The California Teachers Association has launched a statewide radio advertising campaign airing on 70 stations that targets the governor and Legislature for failing to deal with the state’s budget crisis while “our public schools sink further into disrepair.”

The CTA, which represents 340,000 teachers, began the campaign Tuesday. The ads are airing on English, Spanish and Asian-language stations, the CTA said. The duration and cost of the ads were disclosed.

“California recently sank to 47th in per-pupil funding, according to Education Week’s Quality Counts, a ranking that doesn’t even take into account the most recent round of budget cuts. This is completely unacceptable,” said CTA President David A. Sanchez.

According to the CTA’s analysis, Gov. Arnold Schwarzenegger’s red-ink budget proposal would cut $10.8 billion from public education over the next 18 months after 5,000 teachers have already been laid off, class sizes have increased, school libraries have closed, and other important programs have received cuts, the ad says.

“The governor’s proposal also eviscerates Proposition 98, the voter-approved minimum school funding law, and would create a permanent $7 billion to $9 billion cut to education year after year,” says Sanchez.

The governor’s Department of Finance said the administration is proposing a $7.71 billion cut in K-12 and community colleges for the 18-month period that ends in the middle of 2010.

The new campaign comes as Gov. Schwarzenegger and legislative leaders are locked in closed-door negotiations about how to solve the state’s $41 billion budget shortfall. Cuts to education are expected to be part of any final budget solution.

Democratic leaders have tried to hold the line on deep cuts proposed by the governor in the area of social services and education.
“Californians want us to negotiate a solution to the budget and avoid the cash crisis.
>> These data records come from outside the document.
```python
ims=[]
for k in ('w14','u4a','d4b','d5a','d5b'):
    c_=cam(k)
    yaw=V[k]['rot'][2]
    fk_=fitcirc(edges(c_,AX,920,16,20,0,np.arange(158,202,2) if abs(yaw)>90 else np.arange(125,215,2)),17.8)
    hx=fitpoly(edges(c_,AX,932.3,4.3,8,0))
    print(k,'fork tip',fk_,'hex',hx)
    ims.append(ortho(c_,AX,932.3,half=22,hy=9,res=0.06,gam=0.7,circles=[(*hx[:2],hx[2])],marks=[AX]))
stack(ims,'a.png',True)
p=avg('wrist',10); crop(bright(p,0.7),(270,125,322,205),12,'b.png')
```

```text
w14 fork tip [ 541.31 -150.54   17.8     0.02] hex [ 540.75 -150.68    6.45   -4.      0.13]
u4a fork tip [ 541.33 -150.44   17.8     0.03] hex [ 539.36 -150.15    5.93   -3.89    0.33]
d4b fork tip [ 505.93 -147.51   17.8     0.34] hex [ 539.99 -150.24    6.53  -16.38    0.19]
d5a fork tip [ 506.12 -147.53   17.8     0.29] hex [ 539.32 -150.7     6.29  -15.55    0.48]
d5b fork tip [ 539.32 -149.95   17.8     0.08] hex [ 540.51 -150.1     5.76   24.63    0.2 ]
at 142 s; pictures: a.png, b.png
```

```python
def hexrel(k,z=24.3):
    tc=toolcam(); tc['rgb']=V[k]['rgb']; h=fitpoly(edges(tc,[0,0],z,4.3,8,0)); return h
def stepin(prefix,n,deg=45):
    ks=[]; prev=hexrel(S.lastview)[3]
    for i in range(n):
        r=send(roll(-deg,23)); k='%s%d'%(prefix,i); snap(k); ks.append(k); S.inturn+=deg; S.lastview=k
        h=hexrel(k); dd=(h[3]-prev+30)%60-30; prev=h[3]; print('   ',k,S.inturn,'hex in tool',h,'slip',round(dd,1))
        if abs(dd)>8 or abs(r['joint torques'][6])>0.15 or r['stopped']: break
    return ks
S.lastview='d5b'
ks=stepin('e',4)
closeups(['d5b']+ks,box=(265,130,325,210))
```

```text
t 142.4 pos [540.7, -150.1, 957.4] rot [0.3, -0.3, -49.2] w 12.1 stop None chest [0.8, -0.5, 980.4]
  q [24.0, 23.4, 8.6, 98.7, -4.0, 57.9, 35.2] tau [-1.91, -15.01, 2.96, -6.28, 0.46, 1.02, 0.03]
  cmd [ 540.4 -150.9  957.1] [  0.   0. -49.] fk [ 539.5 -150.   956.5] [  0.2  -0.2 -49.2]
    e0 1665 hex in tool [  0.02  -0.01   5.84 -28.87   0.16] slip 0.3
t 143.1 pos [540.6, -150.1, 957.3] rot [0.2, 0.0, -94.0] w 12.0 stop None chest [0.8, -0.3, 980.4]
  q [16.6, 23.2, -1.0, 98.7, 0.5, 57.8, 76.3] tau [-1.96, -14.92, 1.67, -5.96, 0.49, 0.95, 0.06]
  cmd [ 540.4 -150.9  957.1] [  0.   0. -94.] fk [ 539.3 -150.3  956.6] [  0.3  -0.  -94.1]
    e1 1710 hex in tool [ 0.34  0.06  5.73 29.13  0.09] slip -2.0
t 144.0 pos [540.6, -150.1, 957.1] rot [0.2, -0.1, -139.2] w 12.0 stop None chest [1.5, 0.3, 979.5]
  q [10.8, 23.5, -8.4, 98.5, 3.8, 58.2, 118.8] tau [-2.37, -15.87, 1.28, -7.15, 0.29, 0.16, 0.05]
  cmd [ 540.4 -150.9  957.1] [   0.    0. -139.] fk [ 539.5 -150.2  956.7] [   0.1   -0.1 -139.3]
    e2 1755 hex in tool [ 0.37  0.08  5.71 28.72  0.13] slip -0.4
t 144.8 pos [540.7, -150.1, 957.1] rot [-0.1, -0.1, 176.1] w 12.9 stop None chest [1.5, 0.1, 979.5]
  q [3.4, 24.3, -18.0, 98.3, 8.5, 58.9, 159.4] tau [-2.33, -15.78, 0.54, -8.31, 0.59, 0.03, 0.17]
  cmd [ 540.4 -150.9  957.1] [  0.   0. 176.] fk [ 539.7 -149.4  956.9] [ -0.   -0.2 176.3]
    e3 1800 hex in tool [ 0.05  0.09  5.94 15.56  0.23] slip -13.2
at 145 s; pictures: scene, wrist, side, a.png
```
They don’t want school districts to go broke and layoff teachers,” said Assembly Speaker Karen Bass, D-Los Angeles, in her response to the governor’s State of the State address last week.

The teachers association is also looking to the future. The union has three ballot initiatives pending for the 2010 election. One of the measures would impose a new, 1-cent sales tax and use that money exclusively for schools.

The new sales tax could raise as much as $6 billion annually for schools.

The money would be used to create a new special fund in the state treasury known as the Public School Investment and Accountability Fund. K-12 schools would receive 89 percent of the new money. The remaining 11 percent would go to California community colleges.

In the text of the measure, currently pending at the Attorney General’s office, proponents state, “It is time to provide a stable, independent funding source for schools that cannot be cut by the Legislature and governor, cannot be withheld during a budget impasse, and cannot be diverted to other uses.”

The other CTA-backed ballot measures would lower the two-thirds vote requirement on state budgets. In 2004, CTA ran an initiative that would have lowered the budget vote threshold to 55 percent. That measure received just 36 percent of the vote.